Being someone who likes people, ideas and happy relationships, it’s a bit painful to hear that my name is being denigrated for an opinion that is factually true and holds church leaders accountable for their power over children. Am I willing to stand up for what is true, and advocate for change in the Church, for example, even if I get personally attacked? I am. But I will also have to grow a thicker skin, because some people who might have sought me out for therapy will turn elsewhere, convinced I can’t serve them because I don’t think just like them.

Too Much Information: does my writing give potential clients too much information before they contact me? Should a psychotherapist be perceived, as we once were, as aloof, private blank slates upon whom clients projected their lives for reflection and perspective? With all my words out there, that’s not possible for me. I believe that I have been given an important opportunity to write, think and reflect on life in newsprint and online, and I’m not going to waste it.

If people who might become my clients think it’s important to vet my ideas for their own version of truth and correctness, so be it. We probably wouldn’t be happy together as client and therapist, anyway. I seek the light of God in every person I serve. If a client can’t get their focus off of me and onto themselves, we won’t get anywhere.
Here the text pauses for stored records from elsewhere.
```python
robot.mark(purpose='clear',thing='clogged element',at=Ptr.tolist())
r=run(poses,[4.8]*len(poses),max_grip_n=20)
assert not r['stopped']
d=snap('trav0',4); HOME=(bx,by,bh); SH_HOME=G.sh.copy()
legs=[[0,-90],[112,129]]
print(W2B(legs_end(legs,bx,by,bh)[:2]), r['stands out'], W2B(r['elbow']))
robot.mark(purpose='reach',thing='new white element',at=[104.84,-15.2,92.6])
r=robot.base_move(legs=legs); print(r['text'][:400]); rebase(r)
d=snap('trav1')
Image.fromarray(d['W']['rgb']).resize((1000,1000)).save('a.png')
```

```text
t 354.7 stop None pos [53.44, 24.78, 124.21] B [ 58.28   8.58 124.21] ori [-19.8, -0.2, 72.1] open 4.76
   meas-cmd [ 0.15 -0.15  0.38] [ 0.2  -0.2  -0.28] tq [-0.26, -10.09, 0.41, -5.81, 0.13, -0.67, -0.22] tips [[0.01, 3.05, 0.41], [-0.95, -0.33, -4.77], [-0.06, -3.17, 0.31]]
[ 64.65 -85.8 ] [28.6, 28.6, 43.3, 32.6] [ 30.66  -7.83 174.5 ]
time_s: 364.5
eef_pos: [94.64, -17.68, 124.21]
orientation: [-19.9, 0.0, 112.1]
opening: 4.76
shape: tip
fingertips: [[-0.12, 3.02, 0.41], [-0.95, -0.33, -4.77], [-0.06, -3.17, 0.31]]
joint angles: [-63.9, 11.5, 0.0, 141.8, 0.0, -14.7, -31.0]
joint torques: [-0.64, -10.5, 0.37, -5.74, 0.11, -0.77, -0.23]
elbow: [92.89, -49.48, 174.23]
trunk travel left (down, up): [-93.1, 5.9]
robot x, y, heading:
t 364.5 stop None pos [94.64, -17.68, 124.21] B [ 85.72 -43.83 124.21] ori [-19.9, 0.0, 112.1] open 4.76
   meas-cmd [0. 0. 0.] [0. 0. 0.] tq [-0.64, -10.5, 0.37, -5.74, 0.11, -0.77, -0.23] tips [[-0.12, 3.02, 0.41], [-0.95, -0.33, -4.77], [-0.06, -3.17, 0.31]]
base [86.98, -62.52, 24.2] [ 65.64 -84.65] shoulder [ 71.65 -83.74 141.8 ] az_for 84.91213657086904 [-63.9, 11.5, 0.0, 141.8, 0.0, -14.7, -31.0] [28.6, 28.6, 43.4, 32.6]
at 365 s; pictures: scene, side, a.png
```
Best they find themselves a therapist they THINK thinks just like them. I guess that’s what being online does for me: if someone believes their counselor needs to pass a political or religious litmus test to help them, they can test drive me without ever dialing the phone. And I’ll just keep working to help those whose hearts open to include the unique writer, person and therapist I am.

Losing the Boundaries

I’ve been reading about blogging, and it seems that I’m not doing it right.
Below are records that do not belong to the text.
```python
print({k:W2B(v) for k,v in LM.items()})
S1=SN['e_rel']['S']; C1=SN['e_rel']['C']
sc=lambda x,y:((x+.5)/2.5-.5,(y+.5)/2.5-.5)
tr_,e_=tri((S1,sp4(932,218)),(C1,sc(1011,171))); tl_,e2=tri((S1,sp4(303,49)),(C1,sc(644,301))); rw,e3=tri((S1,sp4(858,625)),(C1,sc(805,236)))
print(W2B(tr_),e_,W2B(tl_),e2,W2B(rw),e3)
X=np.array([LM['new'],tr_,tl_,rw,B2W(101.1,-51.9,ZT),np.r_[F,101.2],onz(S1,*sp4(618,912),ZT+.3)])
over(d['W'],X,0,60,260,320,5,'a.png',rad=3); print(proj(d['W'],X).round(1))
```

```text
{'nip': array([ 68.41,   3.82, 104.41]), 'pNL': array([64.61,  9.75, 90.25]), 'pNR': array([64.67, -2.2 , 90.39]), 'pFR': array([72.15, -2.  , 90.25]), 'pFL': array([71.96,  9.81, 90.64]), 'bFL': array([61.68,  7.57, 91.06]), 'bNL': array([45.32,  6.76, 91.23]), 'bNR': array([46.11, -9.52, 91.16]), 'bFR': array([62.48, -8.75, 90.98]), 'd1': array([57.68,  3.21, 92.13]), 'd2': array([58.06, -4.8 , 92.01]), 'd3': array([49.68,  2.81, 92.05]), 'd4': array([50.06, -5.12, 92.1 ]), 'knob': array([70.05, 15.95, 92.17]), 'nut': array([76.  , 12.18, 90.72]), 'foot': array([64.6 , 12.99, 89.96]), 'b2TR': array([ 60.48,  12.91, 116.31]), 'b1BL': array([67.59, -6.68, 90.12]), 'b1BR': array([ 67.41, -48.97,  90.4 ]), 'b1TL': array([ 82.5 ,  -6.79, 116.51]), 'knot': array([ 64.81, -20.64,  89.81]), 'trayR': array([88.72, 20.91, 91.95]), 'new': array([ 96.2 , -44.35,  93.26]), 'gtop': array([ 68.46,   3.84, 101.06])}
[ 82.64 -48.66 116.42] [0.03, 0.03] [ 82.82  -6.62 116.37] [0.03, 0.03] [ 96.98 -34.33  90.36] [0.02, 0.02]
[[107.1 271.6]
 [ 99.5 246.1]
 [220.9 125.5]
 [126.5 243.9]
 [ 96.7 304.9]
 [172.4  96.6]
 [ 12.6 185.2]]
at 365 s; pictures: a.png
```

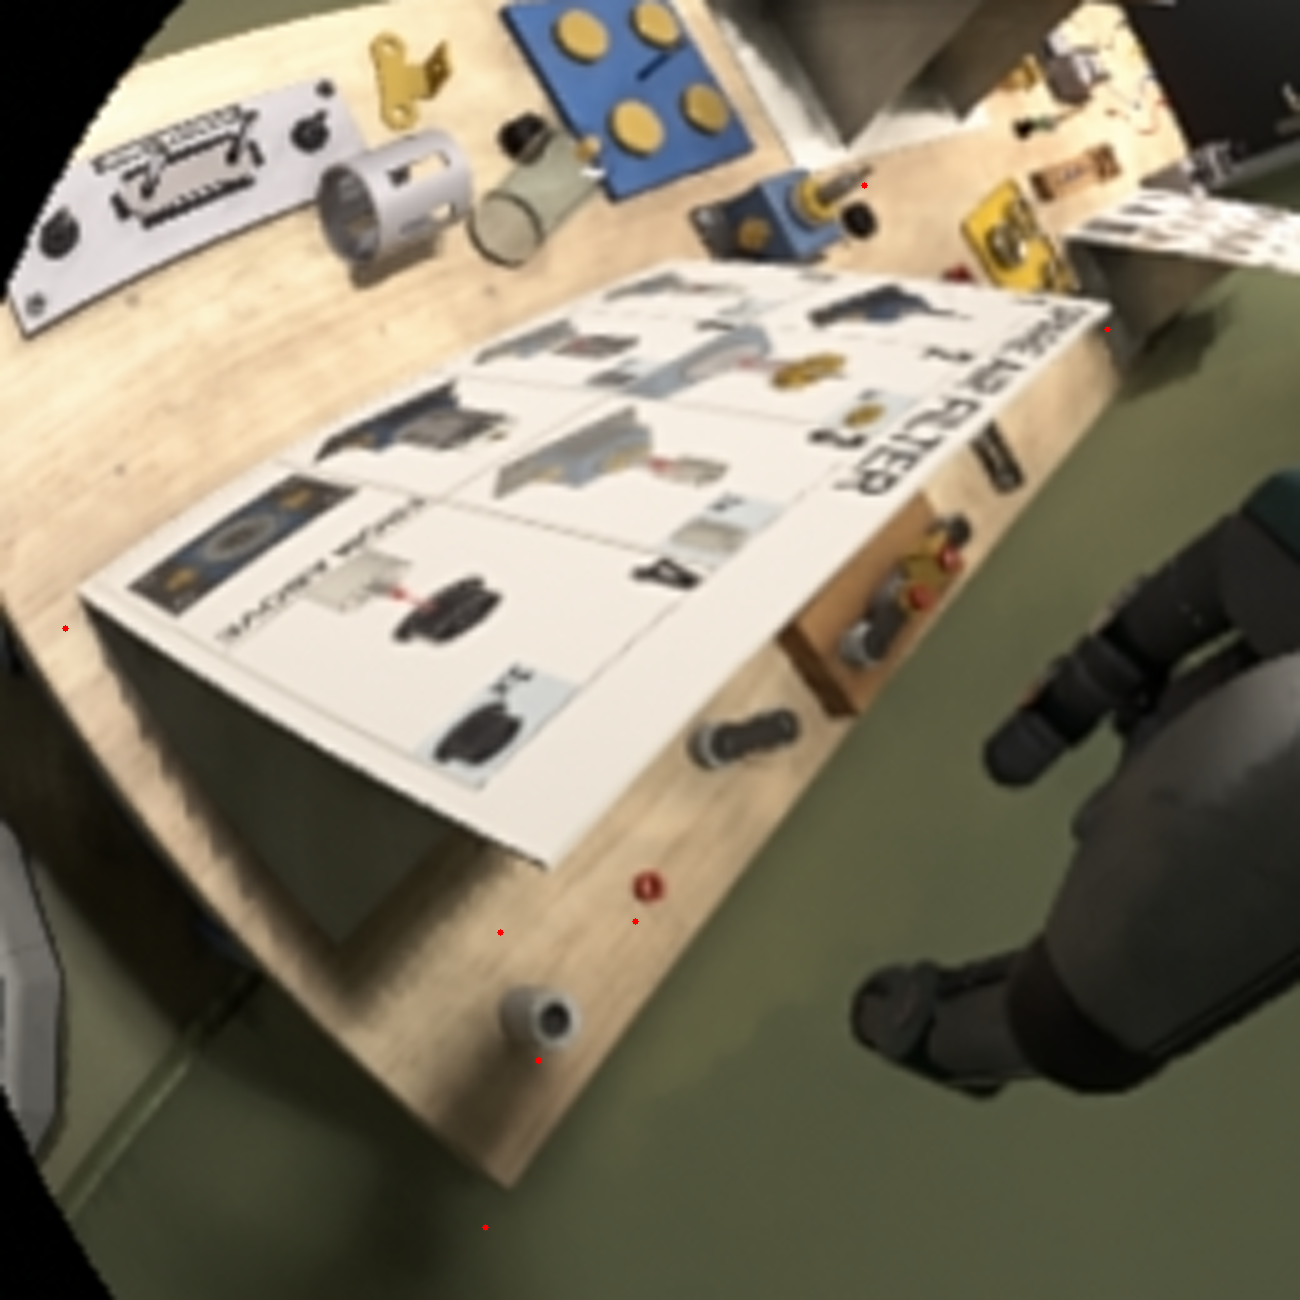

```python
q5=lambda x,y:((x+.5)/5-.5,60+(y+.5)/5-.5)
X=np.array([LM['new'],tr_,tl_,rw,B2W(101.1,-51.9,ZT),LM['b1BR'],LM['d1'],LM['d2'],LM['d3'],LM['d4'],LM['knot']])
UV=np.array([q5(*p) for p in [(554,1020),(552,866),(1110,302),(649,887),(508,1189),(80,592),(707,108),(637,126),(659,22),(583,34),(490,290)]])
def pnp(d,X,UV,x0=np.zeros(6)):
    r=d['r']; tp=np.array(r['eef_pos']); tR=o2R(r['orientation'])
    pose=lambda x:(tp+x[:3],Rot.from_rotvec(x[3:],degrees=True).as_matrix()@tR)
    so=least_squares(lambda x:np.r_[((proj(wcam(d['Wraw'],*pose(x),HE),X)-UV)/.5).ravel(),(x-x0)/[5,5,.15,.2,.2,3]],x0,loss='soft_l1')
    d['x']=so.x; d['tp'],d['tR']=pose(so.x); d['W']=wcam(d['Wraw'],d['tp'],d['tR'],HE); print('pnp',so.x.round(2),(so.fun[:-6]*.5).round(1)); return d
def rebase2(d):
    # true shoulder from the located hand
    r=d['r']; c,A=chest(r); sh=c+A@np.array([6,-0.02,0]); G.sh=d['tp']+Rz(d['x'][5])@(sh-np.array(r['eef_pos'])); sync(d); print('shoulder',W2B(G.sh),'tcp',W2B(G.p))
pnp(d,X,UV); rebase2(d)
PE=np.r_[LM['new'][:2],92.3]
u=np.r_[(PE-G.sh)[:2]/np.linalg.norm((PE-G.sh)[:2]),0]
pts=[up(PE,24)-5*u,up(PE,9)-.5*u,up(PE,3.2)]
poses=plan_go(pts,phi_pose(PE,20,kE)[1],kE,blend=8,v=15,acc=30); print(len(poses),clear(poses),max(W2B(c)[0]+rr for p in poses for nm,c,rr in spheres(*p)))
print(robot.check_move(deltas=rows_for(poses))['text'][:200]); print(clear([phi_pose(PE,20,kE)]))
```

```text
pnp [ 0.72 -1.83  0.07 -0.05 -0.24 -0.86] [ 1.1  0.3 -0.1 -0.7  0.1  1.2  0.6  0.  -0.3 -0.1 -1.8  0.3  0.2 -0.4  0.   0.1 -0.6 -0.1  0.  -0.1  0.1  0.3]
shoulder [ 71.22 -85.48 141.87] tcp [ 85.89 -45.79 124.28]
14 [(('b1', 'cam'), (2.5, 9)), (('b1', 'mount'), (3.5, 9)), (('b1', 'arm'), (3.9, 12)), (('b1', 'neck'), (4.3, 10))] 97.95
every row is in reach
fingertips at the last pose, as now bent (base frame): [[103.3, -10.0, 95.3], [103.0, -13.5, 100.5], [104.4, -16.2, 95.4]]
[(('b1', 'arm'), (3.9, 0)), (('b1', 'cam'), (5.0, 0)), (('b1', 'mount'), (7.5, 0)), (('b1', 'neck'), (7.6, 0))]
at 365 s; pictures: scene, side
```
Those in the know about such things tell us writers, mostly in their blogs, that to blog is to create a personal online community, one which is thirsty for the writer’s words and self revelations; writing that steps toward the daily Diary or Journal, and away from more sedate Opinion or Editorial. The most successful of blogs these days – and it seems to change every day – drone on and on about the personal trials of having a newborn, or looking for a job, or recreating the work place, or reinventing the government, or the economy, or the Church. Again. These exemplars are often writing on the fly, with nary a concern for punctuation, spelling, brevity, or privacy. It’s all about capturing the reader, and capturing as many as possible.

You may have noticed that I’m not much of a rebel when it comes to the niceties of the published essay. I have spent far too many years putting words into sentences to drop punctuation or spelling for the sake of being current. In fact, I hate it when I find a mistake after I hit the Publish Post button. And having a couple of deadlines to meet (in newsprint and online) makes me very unlikely to post here too often.
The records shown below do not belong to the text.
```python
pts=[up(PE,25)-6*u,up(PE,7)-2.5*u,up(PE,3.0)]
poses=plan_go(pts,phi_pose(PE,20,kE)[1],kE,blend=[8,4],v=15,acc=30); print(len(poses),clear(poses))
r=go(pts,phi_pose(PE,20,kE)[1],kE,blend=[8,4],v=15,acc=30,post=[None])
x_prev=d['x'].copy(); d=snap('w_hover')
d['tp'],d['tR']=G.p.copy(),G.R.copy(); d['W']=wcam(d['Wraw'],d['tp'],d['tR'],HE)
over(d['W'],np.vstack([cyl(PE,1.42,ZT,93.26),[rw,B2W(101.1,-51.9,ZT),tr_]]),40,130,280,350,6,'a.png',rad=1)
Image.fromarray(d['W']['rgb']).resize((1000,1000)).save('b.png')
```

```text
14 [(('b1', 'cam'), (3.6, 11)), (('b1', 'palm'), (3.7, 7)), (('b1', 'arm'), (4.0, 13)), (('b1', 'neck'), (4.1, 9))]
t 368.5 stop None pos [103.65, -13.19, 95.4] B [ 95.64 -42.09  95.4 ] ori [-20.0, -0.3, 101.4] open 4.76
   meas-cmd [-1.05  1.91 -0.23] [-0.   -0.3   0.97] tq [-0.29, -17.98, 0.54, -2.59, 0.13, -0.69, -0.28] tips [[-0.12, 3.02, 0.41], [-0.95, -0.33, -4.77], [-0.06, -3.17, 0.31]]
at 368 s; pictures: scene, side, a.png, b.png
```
But for this writer/preacher/therapist to blur the boundary between self and audience, to say more than is prudent, to share information that I’ve been asked to hold as private: that’s a scary thought. 

To have good human relationships, in part, means to know that there is a real difference between me and you. And the differences need to have breathing room, space to breathe, and respect from each of us to flourish. If I blather on and on about just myself in this space between us, there isn’t any room for you. If you trust me with personal, sensitive information and I write about it, I’ve broken your trust. Even if someone else wants to read about it for the drama of it all. Even if it seems entertaining.

So, I guess I’ll be at the back of the blogging pack on this one. I won’t write specifically about any of my clients. I won’t share anything of my family without thinking several times and then asking permission. I’m going to stay away from the most personal in order to say more about the shared. I’m going to be a blogger who posts less frequently, does more editing, and points more often beyond my little life to the world beyond.